"Chalker, Jack L - G.o.d. Inc. 2 - The Shadow Dancers" - читать интересную книгу автора (Chalker Jack L)

They looked so young I figured it was his kids, but they weren't. Mukasa's job
was keepin' the records straight and generally runnin' the committee on a
day-today basis, and Dakani Grista, a real young hunk of a boy, and Ioyeo, who
was a little small as the women went here and looked maybe sixteen or so, were
the administrative assistants, or so we were told. Only Dakani was of the
manager class, though; Ioyeo (their women never seemed to have but one name, all
vowels-I guess it was the way things was translated) was actually a commoner
class person whose big talent was that she was oversexed and net real bright.
She had one hell of a figure, though, and that sari looked painted on, and I
guess that's one of the things they wanted around the office. Even on a world of
beautiful women, she was a real stunner, and she even had one of them dumb blond
voices-you know, high-pitched as all get-out and whispery to boot-and all the
right moves. I had to poke Sam more than once that night to get his mind back
where it should be.
They all treated her kinda like some servant, though, but she fetched and smiled
and giggled and didn't seem to mind. I couldn't help thinkin' that if there was
a leak or a traitor at the top, that's the one I'd look first at. Nobody was
like that in real life.
The talk was mostly small talk, and I did almost none of it.
"So, tell me, what's your world like?" Mayar Eldrith asked Bill Markham.
"A stroke seven world, sir," Bill replied pleasantly.
"Oh, yes-atomic weapons, superpowers, big and little wars," Mukasa put in. "An
interesting world.

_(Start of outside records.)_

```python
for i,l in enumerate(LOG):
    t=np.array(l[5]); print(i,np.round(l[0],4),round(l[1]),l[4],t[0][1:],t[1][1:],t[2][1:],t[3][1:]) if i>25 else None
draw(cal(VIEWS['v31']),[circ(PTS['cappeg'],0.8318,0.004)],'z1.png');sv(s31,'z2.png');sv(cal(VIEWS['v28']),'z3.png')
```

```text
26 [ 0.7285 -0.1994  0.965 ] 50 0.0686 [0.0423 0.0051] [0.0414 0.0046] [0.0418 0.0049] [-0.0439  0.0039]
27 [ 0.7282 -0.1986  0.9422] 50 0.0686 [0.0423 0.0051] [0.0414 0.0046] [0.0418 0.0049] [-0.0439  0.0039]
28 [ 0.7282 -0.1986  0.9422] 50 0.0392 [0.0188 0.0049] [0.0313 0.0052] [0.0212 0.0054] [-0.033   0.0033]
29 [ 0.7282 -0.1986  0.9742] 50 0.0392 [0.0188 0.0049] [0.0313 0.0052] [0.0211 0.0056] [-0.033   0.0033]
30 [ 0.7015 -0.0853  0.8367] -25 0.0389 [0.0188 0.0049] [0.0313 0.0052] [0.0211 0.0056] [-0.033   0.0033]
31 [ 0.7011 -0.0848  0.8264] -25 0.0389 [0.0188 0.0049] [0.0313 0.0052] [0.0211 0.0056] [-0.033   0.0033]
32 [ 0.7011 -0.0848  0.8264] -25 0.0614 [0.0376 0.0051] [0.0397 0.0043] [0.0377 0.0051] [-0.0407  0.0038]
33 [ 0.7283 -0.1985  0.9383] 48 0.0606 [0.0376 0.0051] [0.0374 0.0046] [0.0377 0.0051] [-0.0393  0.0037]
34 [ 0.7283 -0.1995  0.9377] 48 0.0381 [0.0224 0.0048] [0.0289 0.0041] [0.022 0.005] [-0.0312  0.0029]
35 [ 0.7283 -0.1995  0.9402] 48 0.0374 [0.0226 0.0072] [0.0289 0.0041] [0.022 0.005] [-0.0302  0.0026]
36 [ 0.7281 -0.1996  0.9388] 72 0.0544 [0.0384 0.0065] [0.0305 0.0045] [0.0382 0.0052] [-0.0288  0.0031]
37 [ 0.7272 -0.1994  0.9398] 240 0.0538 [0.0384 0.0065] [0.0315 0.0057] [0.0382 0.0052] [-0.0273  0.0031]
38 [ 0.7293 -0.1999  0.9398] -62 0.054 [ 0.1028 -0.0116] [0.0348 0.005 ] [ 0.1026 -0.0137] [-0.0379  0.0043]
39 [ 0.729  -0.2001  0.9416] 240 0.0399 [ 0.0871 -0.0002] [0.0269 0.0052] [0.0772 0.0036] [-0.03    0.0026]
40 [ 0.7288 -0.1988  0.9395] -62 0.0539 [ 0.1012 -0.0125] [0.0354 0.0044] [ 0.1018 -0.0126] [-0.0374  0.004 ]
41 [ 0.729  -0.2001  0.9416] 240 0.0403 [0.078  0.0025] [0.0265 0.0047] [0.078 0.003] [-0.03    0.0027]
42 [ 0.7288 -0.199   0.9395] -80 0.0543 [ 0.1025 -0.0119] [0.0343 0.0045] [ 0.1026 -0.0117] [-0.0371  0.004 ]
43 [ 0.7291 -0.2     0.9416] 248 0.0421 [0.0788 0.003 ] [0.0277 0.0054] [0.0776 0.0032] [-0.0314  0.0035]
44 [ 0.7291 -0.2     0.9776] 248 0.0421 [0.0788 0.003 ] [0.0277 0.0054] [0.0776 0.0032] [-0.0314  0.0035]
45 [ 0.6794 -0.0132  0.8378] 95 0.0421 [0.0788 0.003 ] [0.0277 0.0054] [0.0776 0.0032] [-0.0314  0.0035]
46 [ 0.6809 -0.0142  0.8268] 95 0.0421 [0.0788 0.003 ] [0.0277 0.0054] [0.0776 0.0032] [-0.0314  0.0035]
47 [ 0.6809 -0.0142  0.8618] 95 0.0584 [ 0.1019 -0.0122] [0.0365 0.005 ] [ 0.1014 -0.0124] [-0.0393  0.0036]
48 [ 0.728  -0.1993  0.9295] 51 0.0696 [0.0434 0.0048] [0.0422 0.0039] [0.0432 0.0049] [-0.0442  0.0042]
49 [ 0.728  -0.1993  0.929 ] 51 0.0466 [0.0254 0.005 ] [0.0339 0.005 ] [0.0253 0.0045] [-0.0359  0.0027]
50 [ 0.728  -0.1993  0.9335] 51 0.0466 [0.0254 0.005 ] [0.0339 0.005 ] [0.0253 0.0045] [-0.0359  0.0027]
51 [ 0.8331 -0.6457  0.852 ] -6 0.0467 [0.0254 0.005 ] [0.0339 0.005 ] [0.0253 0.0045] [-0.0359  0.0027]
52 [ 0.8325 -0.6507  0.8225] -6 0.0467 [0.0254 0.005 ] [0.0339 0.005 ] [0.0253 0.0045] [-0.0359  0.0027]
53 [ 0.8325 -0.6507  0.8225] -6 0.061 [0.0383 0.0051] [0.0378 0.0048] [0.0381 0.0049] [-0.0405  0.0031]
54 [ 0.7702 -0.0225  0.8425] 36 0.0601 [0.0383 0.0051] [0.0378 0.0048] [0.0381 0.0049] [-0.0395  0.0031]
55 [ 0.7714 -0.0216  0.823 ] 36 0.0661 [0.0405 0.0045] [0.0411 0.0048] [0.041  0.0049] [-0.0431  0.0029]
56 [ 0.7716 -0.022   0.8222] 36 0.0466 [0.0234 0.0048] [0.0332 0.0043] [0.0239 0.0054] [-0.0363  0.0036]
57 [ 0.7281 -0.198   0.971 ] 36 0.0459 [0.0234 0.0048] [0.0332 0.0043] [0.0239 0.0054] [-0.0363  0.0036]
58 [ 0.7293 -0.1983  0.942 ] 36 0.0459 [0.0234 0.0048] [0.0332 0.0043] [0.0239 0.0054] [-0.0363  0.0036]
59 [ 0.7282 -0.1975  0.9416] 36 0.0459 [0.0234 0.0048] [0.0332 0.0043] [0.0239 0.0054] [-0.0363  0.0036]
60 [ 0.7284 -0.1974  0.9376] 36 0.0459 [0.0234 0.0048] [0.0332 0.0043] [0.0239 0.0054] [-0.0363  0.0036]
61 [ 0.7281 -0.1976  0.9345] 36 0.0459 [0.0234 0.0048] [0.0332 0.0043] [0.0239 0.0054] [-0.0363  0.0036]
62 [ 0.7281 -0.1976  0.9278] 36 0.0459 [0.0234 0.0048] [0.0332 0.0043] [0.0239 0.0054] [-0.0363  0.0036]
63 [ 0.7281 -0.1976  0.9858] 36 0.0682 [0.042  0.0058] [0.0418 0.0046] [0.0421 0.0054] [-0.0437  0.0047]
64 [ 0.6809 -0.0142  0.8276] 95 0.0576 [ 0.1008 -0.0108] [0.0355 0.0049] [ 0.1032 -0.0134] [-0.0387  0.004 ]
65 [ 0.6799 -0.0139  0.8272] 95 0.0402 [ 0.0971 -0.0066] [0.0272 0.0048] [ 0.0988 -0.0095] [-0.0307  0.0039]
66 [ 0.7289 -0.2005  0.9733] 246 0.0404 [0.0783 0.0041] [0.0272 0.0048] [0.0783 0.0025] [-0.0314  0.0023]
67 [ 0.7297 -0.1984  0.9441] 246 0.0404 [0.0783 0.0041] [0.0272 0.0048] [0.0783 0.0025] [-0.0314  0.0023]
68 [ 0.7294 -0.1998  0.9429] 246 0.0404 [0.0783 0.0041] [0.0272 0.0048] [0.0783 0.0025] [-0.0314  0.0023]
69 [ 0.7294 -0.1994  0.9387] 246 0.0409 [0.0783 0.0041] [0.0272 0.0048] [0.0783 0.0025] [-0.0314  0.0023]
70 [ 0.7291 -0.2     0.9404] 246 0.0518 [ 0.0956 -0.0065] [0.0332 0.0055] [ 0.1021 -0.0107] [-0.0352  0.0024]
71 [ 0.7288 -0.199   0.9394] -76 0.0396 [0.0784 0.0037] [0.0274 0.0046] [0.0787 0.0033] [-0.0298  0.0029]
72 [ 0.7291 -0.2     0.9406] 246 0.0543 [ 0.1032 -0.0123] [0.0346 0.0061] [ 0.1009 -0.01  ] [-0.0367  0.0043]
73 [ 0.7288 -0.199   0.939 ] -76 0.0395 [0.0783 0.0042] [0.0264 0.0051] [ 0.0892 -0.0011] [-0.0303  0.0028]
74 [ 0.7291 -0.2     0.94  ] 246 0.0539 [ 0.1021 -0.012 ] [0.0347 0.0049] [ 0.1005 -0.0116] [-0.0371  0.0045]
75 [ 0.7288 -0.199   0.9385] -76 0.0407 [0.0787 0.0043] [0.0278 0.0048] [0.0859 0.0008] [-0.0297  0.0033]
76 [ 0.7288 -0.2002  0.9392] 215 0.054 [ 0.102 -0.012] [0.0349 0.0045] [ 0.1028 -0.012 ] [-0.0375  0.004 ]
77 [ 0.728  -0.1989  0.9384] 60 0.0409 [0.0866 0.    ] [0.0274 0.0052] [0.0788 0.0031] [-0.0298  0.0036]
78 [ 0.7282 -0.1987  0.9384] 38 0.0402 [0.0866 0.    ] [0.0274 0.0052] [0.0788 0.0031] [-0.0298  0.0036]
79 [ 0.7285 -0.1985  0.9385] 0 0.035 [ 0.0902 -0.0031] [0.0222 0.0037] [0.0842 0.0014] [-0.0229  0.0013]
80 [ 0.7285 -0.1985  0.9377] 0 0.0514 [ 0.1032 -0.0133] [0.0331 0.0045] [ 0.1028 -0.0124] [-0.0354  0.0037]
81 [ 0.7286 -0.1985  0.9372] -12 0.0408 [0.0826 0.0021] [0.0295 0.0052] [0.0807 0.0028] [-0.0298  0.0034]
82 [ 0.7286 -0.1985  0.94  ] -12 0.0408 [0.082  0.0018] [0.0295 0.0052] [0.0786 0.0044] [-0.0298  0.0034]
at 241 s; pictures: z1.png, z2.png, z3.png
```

Not at all boring."
Bill choked down what he might really wanna say. "Yes, sir, it is definitely
interesting. You've been to a stroke seven?"
Mukasa chuckled. "Long ago, when I was very young. They were fighting a big
conventional war then, and there were lots of diseases and abysmal ignorance
about them. I remember that. I suppose it must have been your world, since
that's the only stroke seven we've developed for many years so far. Who won that
war, anyway?"
"Depends on which one it was. If it was a world war, then it was probably the
U.S., England, and Russia against Germany, Italy, and Japan. The U.S. side won.
Now they and the Germans, Italians, and Japanese are on the same side and the
Russians on the other."
"Fascinating," Hanrin put in. "I should like to see a full-blown war one
day-from a safe distance, of course."
"They're very destructive and not very pretty or glamorous," Sam couldn't help
but put in. "In fact, they're the ugliest side of human nature."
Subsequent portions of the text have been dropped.